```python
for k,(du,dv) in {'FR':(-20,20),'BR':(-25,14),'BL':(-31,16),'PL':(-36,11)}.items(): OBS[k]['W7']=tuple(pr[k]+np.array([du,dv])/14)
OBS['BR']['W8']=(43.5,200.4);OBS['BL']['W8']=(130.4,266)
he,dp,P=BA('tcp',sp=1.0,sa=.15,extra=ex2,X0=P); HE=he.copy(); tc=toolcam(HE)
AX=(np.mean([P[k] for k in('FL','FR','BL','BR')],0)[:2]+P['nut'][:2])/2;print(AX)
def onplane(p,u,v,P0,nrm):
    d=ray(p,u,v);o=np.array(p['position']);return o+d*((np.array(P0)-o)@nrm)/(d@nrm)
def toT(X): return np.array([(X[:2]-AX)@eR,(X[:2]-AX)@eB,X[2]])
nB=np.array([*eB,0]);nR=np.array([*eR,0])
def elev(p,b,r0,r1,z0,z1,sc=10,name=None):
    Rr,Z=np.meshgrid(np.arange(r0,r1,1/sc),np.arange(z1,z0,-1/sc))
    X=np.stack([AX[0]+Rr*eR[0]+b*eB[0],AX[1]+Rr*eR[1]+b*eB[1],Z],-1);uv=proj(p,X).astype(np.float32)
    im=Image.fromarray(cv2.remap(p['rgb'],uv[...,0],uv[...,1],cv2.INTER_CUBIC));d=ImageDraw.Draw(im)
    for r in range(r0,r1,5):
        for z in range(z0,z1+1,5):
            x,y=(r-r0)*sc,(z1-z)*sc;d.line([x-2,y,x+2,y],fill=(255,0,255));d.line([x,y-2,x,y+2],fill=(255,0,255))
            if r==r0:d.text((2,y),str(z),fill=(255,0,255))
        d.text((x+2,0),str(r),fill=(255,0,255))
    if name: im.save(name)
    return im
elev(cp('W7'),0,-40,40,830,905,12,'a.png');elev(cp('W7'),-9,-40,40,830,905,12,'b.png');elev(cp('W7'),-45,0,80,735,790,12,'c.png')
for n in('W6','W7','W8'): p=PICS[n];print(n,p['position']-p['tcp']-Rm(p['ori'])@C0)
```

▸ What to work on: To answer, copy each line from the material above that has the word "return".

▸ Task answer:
    d=ray(p,u,v);o=np.array(p['position']);return o+d*((np.array(P0)-o)@nrm)/(d@nrm)
def toT(X): return np.array([(X[:2]-AX)@eR,(X[:2]-AX)@eB,X[2]])
    return im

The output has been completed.